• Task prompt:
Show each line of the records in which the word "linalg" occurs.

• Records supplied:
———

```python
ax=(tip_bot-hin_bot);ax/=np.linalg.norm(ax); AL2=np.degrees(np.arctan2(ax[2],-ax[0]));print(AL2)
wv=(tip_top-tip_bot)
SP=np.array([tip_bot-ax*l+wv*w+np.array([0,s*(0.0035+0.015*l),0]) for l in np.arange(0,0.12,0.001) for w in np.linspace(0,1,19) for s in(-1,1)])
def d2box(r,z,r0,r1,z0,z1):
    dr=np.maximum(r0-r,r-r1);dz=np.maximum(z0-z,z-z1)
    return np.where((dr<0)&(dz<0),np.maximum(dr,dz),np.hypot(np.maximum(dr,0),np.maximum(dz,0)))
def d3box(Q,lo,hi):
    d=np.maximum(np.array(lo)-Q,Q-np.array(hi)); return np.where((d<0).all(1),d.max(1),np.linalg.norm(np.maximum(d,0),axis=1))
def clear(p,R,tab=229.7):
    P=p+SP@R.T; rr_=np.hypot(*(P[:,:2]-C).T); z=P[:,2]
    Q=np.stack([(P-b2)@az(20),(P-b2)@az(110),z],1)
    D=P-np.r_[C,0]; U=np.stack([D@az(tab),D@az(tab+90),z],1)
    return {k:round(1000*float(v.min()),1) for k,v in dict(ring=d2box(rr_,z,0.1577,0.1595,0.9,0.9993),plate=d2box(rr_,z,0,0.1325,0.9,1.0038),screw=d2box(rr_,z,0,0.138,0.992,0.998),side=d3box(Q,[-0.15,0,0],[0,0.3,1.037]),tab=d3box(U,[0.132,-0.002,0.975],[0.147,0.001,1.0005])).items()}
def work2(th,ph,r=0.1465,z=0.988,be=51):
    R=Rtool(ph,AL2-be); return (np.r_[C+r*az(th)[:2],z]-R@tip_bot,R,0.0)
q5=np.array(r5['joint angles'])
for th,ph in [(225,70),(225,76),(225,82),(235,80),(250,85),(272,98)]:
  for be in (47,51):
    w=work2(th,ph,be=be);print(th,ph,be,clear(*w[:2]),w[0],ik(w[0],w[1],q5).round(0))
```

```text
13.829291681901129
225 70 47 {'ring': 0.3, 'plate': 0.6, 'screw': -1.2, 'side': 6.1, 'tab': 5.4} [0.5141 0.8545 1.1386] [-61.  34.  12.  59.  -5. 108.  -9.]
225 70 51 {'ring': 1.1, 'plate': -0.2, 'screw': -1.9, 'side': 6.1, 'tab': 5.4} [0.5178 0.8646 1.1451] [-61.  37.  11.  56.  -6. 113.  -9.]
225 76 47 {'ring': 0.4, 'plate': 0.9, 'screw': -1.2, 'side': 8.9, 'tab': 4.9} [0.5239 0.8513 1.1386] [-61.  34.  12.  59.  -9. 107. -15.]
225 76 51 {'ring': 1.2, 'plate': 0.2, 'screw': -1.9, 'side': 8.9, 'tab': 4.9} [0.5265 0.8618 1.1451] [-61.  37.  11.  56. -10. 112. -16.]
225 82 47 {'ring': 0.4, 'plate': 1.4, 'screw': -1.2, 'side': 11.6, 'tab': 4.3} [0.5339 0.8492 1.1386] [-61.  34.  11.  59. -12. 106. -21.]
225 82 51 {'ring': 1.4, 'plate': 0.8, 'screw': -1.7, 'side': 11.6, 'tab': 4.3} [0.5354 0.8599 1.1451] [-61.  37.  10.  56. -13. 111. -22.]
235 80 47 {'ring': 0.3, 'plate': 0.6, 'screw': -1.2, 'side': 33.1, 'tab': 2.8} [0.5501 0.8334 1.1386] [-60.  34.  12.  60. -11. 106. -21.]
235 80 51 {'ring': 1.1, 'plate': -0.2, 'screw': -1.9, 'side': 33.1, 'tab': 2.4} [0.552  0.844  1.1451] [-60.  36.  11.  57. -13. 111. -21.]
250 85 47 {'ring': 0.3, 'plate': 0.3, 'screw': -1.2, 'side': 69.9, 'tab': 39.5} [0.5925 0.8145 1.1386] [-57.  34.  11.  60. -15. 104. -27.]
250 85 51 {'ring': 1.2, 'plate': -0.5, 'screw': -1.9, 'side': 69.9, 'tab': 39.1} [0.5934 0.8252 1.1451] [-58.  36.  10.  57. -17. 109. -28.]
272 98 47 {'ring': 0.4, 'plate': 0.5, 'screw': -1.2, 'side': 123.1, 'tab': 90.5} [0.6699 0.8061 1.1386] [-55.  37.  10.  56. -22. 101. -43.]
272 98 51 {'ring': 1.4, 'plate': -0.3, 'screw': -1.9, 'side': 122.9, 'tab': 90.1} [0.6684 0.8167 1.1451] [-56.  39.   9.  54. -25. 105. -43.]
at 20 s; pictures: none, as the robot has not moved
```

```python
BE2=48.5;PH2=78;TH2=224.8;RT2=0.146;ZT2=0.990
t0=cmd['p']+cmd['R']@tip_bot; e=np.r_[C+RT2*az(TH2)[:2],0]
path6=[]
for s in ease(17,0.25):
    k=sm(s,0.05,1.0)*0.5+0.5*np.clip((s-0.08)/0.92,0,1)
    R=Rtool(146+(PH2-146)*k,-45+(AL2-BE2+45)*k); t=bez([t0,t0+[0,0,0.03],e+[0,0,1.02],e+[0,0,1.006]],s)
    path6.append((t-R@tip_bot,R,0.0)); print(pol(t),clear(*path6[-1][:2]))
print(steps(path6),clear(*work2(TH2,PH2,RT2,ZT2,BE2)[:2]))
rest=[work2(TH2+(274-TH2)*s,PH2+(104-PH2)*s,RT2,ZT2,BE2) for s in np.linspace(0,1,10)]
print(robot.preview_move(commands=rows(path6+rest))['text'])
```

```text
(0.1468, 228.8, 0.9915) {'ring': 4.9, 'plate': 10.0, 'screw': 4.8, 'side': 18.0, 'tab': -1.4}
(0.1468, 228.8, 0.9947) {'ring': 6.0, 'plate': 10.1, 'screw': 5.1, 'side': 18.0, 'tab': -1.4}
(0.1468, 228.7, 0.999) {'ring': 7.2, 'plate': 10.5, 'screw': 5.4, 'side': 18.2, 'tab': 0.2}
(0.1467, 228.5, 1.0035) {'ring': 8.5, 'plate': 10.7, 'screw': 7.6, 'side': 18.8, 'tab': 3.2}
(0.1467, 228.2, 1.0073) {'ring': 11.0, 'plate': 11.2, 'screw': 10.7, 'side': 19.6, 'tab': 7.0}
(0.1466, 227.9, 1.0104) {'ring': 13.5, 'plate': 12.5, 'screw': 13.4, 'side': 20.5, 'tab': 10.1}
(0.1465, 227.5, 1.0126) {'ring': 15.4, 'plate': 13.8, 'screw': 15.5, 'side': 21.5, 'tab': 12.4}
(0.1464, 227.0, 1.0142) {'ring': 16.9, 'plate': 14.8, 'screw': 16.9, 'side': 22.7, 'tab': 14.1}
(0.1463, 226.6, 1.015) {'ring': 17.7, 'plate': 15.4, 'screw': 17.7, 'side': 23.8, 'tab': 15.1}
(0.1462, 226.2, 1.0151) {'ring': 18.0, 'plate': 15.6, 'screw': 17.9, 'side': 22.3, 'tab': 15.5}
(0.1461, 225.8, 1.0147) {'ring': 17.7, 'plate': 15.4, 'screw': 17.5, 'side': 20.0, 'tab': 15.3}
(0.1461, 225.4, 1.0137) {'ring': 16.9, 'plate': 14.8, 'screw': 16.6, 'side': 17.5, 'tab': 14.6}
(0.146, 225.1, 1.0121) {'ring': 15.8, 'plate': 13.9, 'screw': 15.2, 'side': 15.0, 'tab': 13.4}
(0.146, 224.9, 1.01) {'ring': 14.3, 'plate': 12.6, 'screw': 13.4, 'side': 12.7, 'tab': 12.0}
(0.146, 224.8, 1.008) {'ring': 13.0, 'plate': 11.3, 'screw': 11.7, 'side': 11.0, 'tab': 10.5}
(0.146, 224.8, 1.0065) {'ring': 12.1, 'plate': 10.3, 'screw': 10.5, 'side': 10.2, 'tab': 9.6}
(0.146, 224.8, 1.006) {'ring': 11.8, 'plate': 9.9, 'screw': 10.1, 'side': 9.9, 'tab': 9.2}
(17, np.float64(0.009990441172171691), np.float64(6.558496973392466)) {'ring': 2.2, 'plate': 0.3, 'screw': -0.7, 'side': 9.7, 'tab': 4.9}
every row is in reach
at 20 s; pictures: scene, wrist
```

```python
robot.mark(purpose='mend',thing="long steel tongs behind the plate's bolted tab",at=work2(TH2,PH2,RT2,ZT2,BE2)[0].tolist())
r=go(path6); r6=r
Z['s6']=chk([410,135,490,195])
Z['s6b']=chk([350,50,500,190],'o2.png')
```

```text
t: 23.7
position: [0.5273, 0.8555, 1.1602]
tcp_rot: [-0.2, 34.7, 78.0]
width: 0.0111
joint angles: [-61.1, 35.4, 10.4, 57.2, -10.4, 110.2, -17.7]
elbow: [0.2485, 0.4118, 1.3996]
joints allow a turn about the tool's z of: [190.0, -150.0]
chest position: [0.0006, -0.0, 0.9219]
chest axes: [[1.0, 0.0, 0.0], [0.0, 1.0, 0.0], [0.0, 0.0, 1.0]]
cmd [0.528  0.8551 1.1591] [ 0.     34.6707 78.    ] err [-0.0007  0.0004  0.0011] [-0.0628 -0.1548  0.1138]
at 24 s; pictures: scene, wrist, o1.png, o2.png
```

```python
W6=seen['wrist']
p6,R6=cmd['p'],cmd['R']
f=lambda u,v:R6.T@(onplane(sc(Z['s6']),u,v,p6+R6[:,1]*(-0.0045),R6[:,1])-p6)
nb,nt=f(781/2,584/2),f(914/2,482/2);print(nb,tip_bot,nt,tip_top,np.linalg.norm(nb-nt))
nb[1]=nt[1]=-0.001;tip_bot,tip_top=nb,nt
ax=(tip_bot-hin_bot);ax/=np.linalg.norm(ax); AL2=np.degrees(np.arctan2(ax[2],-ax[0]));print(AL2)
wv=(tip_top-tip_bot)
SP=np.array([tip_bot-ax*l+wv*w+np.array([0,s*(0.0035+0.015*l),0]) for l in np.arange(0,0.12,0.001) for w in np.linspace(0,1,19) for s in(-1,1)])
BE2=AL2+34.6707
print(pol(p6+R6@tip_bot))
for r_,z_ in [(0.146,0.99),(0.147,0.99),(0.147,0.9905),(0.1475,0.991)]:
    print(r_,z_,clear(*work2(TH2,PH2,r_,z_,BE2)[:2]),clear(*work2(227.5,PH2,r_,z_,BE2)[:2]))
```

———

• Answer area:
ax=(tip_bot-hin_bot);ax/=np.linalg.norm(ax); AL2=np.degrees(np.arctan2(ax[2],-ax[0]));print(AL2)
    d=np.maximum(np.array(lo)-Q,Q-np.array(hi)); return np.where((d<0).all(1),d.max(1),np.linalg.norm(np.maximum(d,0),axis=1))
nb,nt=f(781/2,584/2),f(914/2,482/2);print(nb,tip_bot,nt,tip_top,np.linalg.norm(nb-nt))
ax=(tip_bot-hin_bot);ax/=np.linalg.norm(ax); AL2=np.degrees(np.arctan2(ax[2],-ax[0]));print(AL2)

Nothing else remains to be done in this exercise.